Il secondo periodo, dagli anni Settanta, si caratterizza invece per un’attenzione verso il mondo degli intellettuali e della borghesia, i veri protagonisti saranno il tempo e la memoria. E poi, nel terzo tempo, la produzione si farà via via più ridotta e nei drammi comparirà una ragione politica che fa da sfondo a racconti dominati dall’incomunicabilità.

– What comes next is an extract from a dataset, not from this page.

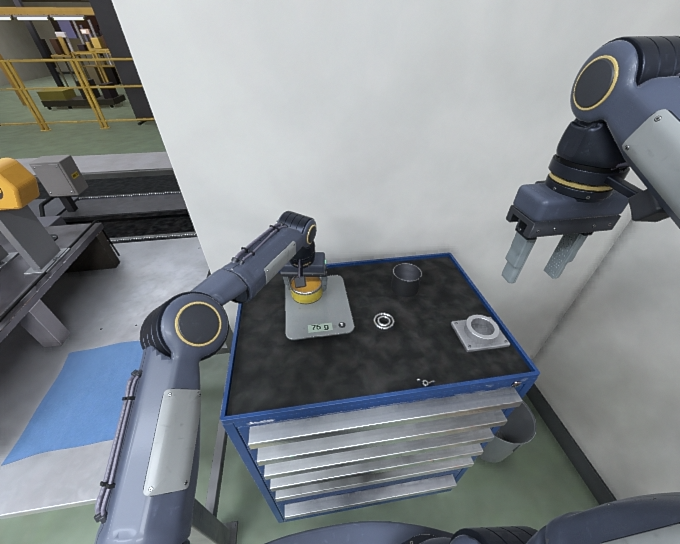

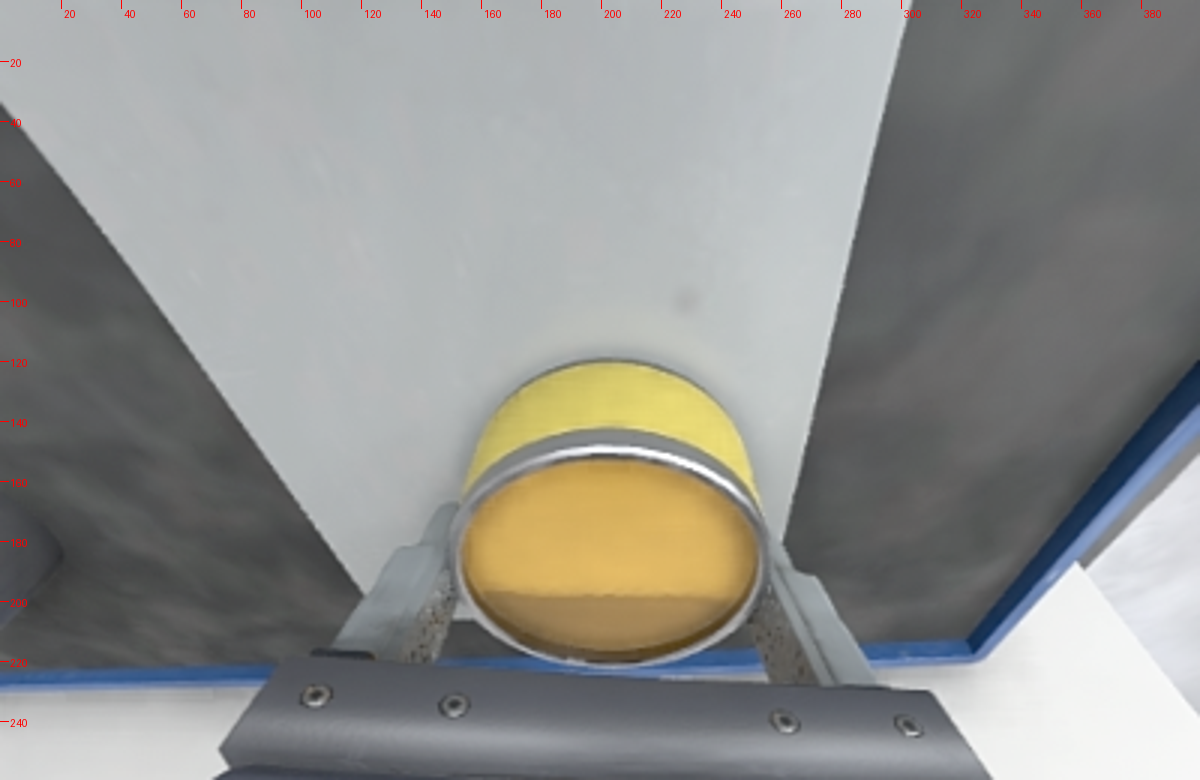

Nel contesto del teatro inglese degli anni Sessanta, Pinter è un po’ in bilico. Fa parte di quella generazione di giovani arrabbiati, chiamati così a seguito dell’opera di Leslie Paul Angry young man del 1951, e soprattutto dopo la rappresentazione della commedia di John Osborne, Ricorda con rabbia, che inaugurerà una stagione di protesta contro l’estabilishment inglese, sociale e culturale. Ma Harold, anche se scardina come Osborne il conformismo del dopoguerra, va oltre e rovescia il linguaggio. È un giovane uomo arrabbiato sì, ma attenzione, non grida e trova la forza nel silenzio tra le frasi, non denuncia apertamente lasciando al pubblico l’onore del giudizio. Una rivoluzione silenziosa insomma la sua, che scuote la scena britannica tanto quanto il realismo di Osborne. Non per niente il decennio degli anni Sessanta è cruciale nella consacrazione di Pinter in Inghilterra. E The Homecoming verrà poi definito dal critico Guido Davico Bonino nella sua nota introduttiva al Teatro II edito da Einaudi, “I Buddenbrook del drammaturgo inglese”, dopo questo spettacolo, successi a ruota.

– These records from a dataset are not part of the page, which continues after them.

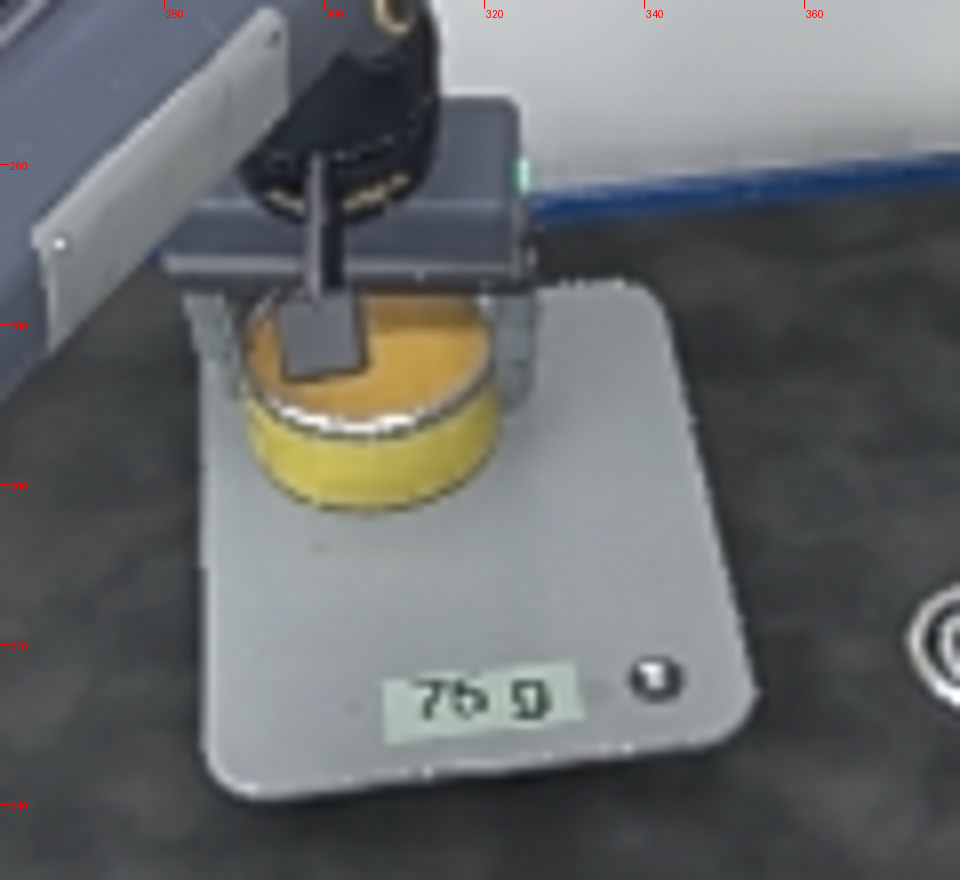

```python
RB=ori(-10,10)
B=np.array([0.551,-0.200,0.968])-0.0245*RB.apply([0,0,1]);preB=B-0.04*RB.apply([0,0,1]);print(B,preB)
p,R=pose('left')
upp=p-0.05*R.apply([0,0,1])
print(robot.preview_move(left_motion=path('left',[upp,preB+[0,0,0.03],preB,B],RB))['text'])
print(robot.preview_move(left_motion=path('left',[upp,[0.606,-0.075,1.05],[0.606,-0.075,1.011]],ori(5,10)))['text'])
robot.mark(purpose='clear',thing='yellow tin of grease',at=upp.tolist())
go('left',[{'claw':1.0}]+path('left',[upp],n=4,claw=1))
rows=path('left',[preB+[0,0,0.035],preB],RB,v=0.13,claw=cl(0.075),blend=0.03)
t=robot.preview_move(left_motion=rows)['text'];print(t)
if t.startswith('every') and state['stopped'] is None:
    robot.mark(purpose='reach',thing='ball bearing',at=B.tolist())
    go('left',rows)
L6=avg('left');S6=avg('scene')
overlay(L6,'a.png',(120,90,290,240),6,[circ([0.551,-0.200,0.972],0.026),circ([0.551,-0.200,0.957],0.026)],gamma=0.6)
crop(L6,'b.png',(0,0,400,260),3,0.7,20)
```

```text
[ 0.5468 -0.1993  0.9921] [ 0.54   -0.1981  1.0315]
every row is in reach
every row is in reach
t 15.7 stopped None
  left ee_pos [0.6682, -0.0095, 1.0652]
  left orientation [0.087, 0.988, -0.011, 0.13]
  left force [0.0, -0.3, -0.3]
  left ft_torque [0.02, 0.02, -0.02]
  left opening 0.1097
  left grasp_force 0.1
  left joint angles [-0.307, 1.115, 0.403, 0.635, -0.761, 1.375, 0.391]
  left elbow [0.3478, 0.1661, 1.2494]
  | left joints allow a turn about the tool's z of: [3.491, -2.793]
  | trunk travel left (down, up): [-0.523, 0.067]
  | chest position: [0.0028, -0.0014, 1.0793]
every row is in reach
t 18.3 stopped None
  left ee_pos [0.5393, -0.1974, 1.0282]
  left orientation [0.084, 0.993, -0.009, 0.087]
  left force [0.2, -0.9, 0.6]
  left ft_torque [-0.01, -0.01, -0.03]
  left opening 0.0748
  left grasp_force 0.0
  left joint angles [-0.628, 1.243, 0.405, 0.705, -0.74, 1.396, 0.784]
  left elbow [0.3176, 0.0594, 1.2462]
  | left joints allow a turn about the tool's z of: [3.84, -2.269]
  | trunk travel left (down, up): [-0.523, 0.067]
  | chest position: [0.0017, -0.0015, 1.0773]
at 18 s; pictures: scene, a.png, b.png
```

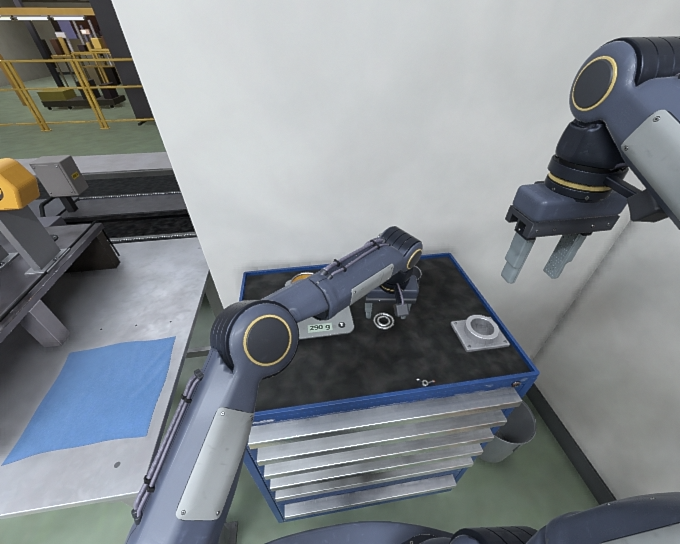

Il copione è messo in scena dalla Royal Shakespeare Company per la regia di Peter Hall, la Prima il 3 giugno 1965 all’Aldwych Theatre. Ma la regia di Hall lascerà il pubblico diviso: alcuni critici trovano indecente la freddezza con cui Ruth prende il controllo della situazione; altri riconoscono invece nel testo un capolavoro. La produzione del 1967 a Broadway gli varrà però quattro Tony Awards, e consacrerà Pinter a livello internazionale. Nel 1973, ancora Peter Hall ne firma la versione cinematografica, e da allora la pièce è regolarmente ripresa: dall’Almeida Theatre nel 2008 al Trafalgar Studios nel 2015, fino alla recente produzione del Young Vic (2023) che ne ha sottolineato la sorprendente attualità, per parlare del mondo anglosassone.

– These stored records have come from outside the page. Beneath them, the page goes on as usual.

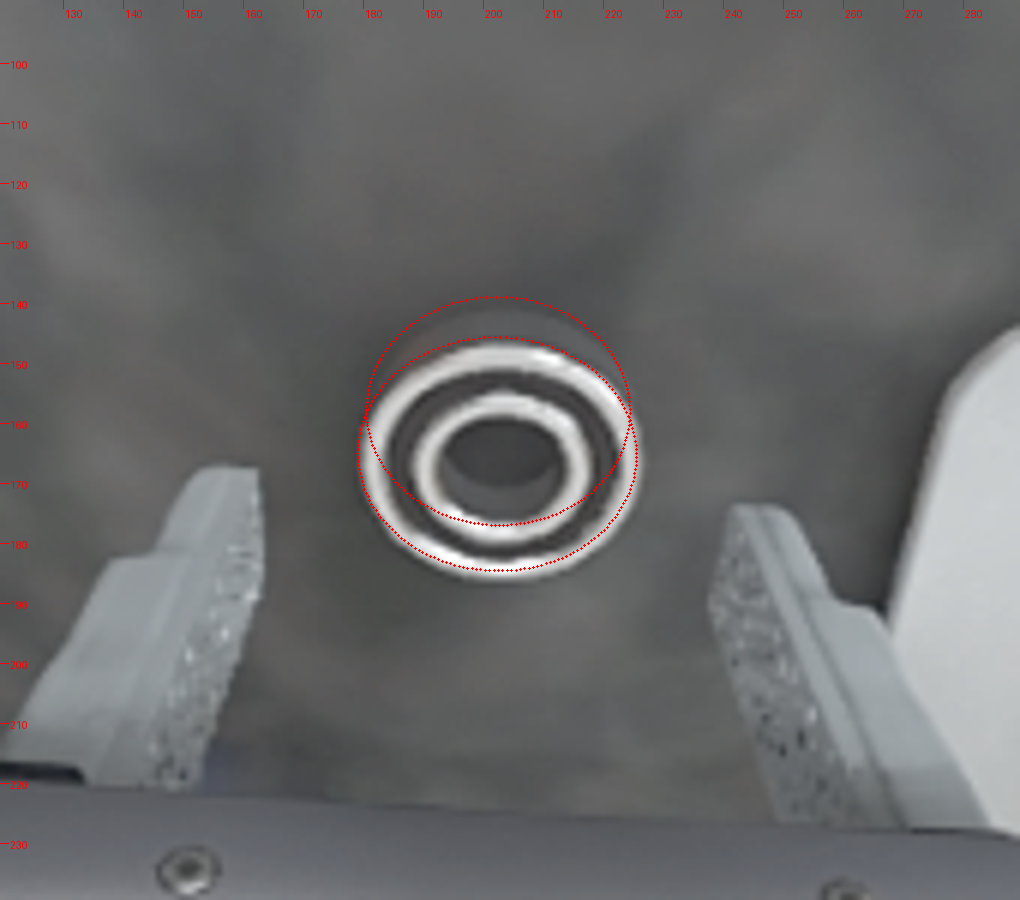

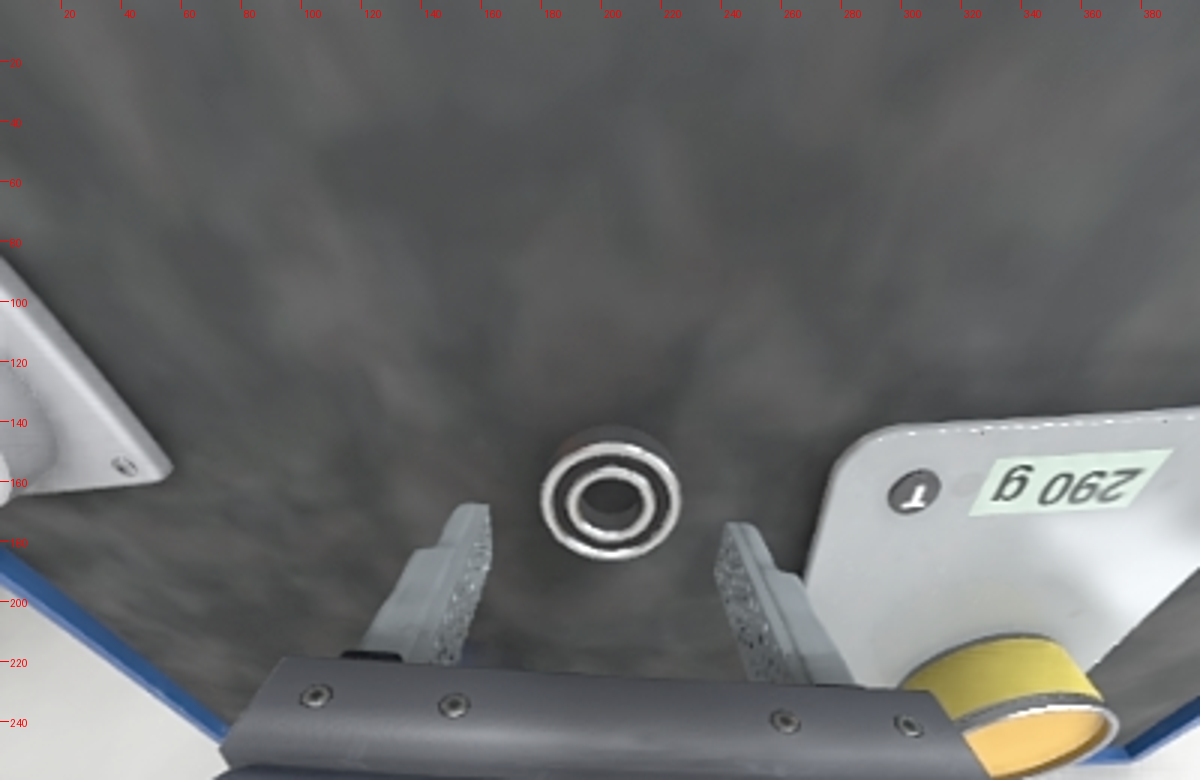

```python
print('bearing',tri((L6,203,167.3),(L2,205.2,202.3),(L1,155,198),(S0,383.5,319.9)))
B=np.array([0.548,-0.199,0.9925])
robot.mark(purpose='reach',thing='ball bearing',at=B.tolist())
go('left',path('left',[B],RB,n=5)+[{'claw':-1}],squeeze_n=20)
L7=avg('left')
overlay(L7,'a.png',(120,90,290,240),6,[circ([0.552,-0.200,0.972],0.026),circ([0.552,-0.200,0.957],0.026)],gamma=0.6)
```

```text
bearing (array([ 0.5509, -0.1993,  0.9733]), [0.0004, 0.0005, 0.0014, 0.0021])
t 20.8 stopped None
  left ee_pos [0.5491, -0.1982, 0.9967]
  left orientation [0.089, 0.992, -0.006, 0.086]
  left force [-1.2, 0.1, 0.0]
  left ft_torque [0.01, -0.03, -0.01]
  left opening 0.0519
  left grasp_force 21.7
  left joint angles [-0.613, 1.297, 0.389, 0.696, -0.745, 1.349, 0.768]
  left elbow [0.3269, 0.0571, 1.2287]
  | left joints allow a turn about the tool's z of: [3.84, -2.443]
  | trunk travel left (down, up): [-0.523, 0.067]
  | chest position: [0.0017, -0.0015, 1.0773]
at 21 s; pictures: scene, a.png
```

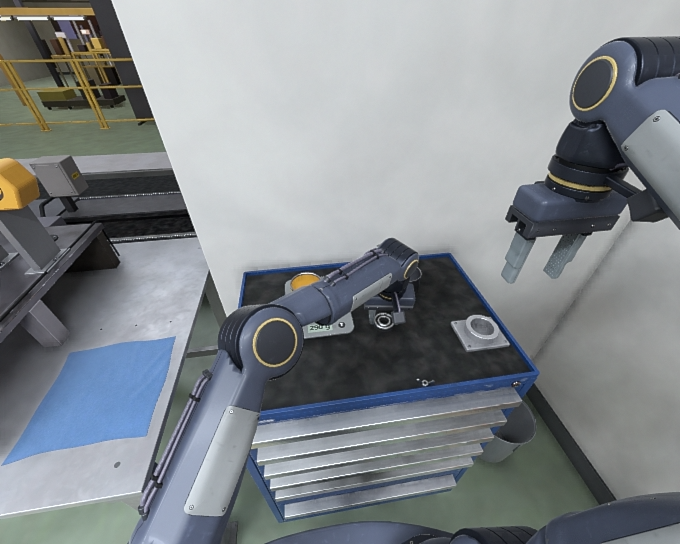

“Ritorno a casa” oggi e in Italia
Oggi Ritorno a casa resta un testo disturbante proprio perché non offre vie d’uscita. Il finale è aperto, inquietante, non restituisce stabilità ma lascia lo spettatore sull’orlo di un abisso. Non consola nessuno, al massimo ci interpella e ci mette in guardia. La violenza non ha età né tempo, è sempre qui, per questo il testo rimane attualissimo. Nei dialoghi di Pinter la violenza è invisibile, insinuata nel ritmo, nella memoria, in quella parola che non arriva mai a compiersi del tutto. Come scriveva lo stesso autore: «Il linguaggio non serve a spiegare la realtà, ma a nasconderla». Sconcertante il ruolo di casa e famiglia, specchio e lente d’ingrandimento di una società sorprendentemente attuale.
In Italia, Ritorno a casa ha visto varie riletture, segnalo quella di Peter Stein del 2013, con Paolo Graziosi nel ruolo di Max e Arianna Scommegna come Ruth. Stein, ha scelto un impianto quasi cinematografico, una scenografia “realistica”, poltrona al centro, scala sul fondo, ambientazione povera ma inquietante, per mostrare ancora come la violenza di Pinter dorma sotto la superficie della quotidianità.
La versione che vedremo al LAC invece è quella diretta da Massimo Popolizio, già al Piccolo Teatro di Milano, che punta sul carattere “pericolosamente divertente” del testo, evidenziando l’humour nero e la fisicità della tensione. Come Stein anche Popolizio sembra rifarsi all’estetica cinematografica. Le note di produzione richiamano la casa di periferia, gli uomini con il loro crudo maschilismo, Ruth che ribalta tutto l’assetto.